Жизнь и смерть Хэрриет Фрин. Глава IX
Но ее там не было. Из-за того, что все ее внимание было поглощено болезнью матери, исчезла существенная часть ее самой. Такого не случилось, когда умер отец; то, что ушло вместе с ним, вернулось к ней через мать. Все ее воспоминания о матери были связаны с воспоминаниями об этом, теперь безвозвратно потерянном «я».
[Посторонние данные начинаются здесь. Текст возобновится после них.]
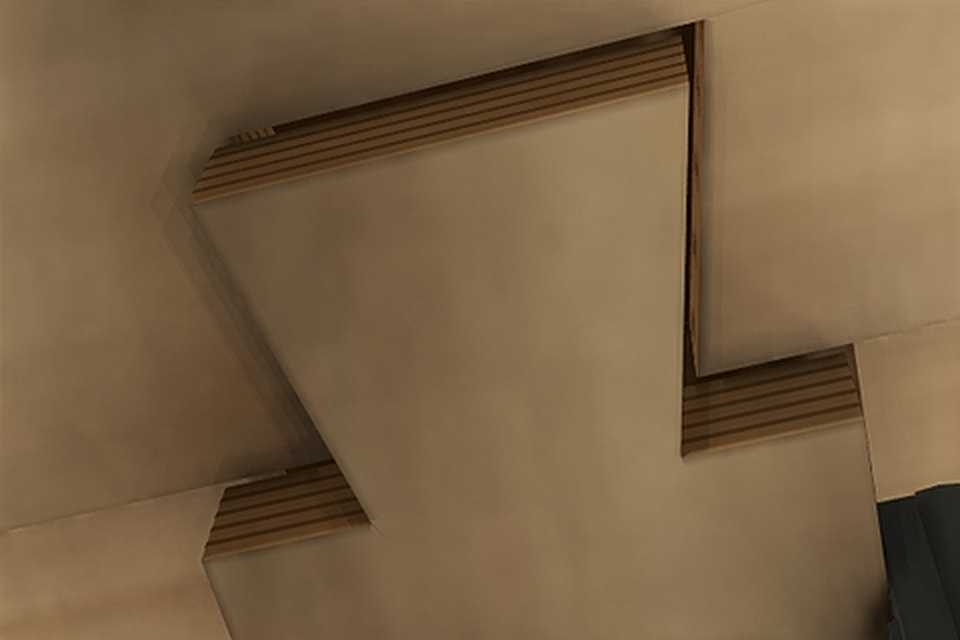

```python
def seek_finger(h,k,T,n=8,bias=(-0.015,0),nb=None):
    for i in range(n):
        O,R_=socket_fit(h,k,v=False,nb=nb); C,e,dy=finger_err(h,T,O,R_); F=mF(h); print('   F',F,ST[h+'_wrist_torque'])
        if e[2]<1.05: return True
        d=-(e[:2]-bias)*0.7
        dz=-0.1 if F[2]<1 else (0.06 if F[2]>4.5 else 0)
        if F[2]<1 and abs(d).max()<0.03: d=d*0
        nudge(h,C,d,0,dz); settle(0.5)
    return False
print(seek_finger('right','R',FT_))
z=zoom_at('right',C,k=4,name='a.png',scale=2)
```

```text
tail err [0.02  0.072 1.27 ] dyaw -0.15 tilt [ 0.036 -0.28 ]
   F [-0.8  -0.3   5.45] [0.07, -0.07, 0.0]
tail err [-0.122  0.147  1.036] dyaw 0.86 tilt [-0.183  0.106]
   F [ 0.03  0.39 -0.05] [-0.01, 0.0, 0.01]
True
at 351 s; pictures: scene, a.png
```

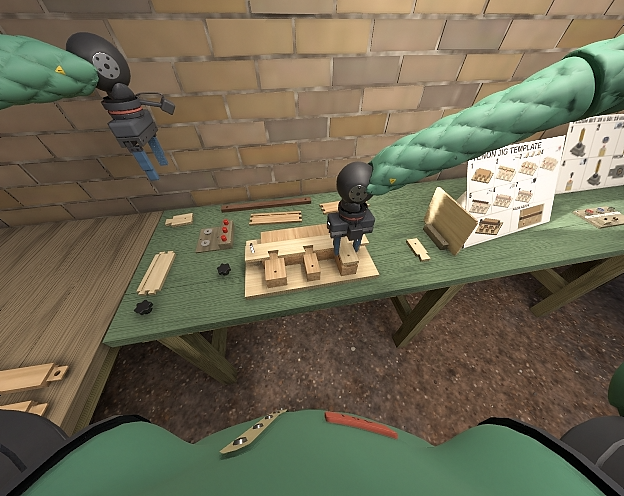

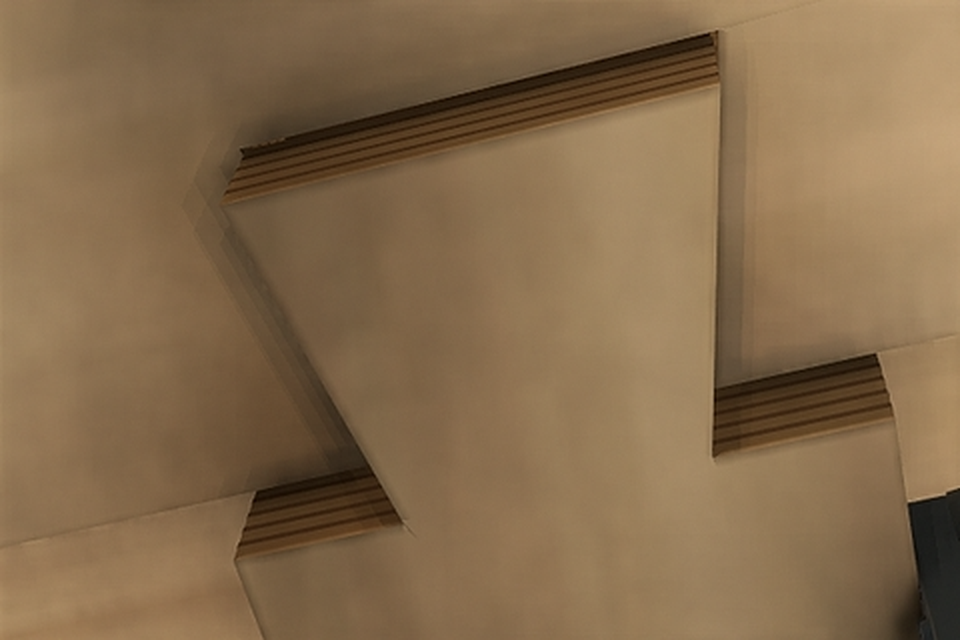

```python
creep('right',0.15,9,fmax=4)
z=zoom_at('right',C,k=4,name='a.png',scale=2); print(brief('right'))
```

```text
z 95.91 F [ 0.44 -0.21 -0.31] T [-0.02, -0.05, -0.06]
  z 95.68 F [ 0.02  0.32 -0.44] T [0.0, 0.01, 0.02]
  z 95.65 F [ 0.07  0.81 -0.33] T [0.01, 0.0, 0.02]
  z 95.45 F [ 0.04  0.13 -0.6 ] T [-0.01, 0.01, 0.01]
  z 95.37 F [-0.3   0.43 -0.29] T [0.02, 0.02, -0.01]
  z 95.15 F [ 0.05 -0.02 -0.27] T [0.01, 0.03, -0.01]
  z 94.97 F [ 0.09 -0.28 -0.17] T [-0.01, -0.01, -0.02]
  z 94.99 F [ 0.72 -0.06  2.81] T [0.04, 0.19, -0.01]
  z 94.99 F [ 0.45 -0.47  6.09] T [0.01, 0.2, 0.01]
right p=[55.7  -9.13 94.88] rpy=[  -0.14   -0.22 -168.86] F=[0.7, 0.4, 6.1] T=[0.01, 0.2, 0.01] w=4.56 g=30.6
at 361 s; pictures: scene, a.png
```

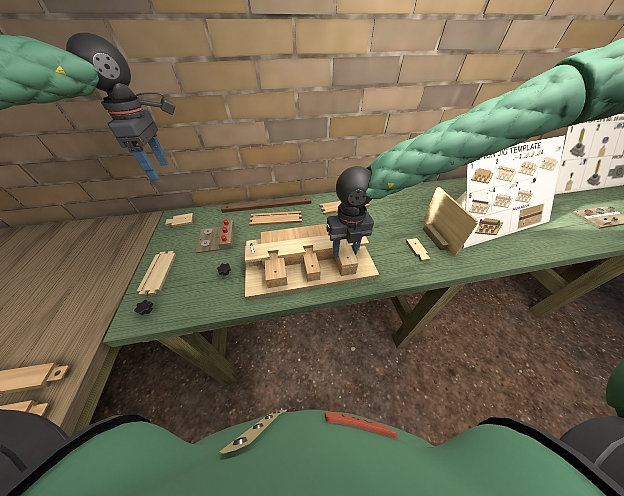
Она пыталась возродиться через свое горе; она укрылась за тяжелой утратой, стремясь к большему уединению, испытывая отвращение к посторонним; стала более, чем когда-либо, замкнутой, привередливой дочерью Хилтона Фрина. Она всегда считала, что не похожа на Конни и Сару, что живет возвышенной, интеллектуальной жизнью. Она обратилась к книгам, которые читала вместе с матерью – Данте, Браунингу, Карлейлю и Рёскину, биографиям великих людей, пытаясь пройти по следам своего потерянного «я», оживить забытую увлеченность. Но это оказалось бесполезным. Однажды она обнаружила, что снова и снова перечитывает первую главу «Кольца и Книги», не вникая в смысл, не вспоминая о ее горькой тайне. «‘And all a wonder and a wild desire’* – мама это любила».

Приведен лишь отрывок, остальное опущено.